We close the Think Like A Financial Advisor mini-series by getting practical about financial advisor partnerships and why they matter now. With a UK wealth boom underway and retail wealth projected to climb toward £5 trillion by 2030, more clients want holistic financial advice across pensions, investments, retirement planning, and estate planning, yet the advice gap keeps widening. That’s a risk if a client turns to a holistic planner who also does mortgages, but it’s also an opportunity: we can stay at the centre by coordinating the right specialists at the right time.
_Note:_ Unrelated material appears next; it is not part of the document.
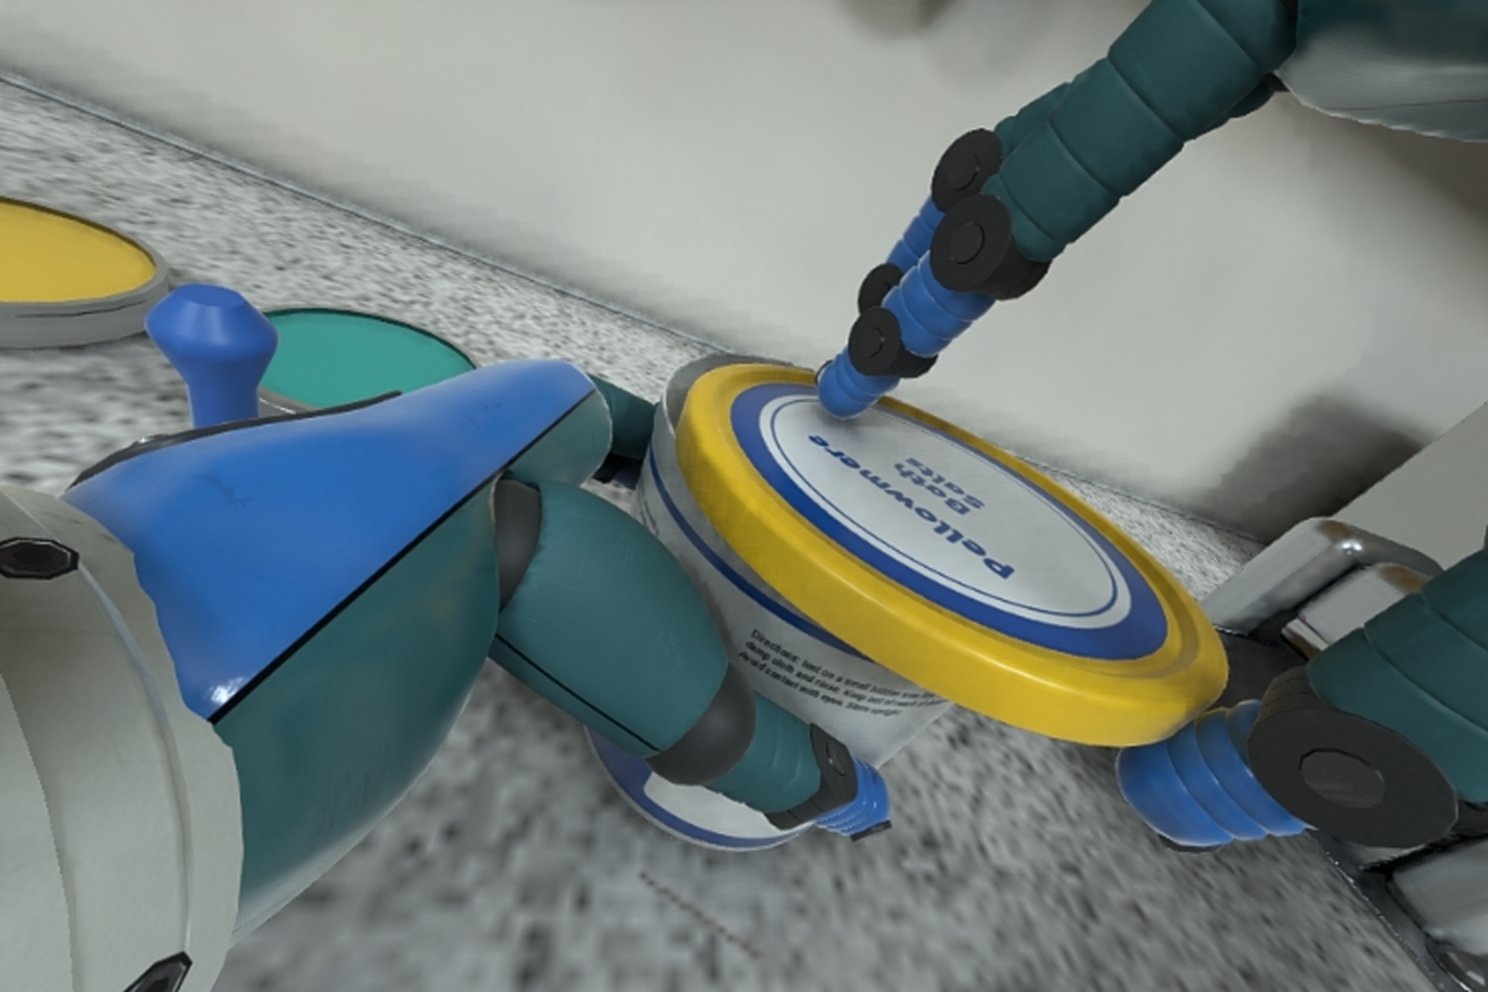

We break down the real benefits of a financial advisor referral partnership: deeper client retention, potential fee share revenue without taking on regulated advice, and reciprocal referrals that can create a steady flow of higher-quality leads. Then we get into the “how” inside the mortgage fact find, including the signals that suggest a wealth review and the simple questions that unlock meaningful conversations like pension readiness, aligning mortgage term with retirement age, and whether savings are working hard enough.
Finally, we lay out next steps to build your own network: identifying client needs, researching local advisors, checking fit and values, formalising a compliant referral process, and rolling it out gradually with feedback. If you want a more sustainable, client-centred mortgage business built for any market, subscribe, share with a broker colleague, and leave a review.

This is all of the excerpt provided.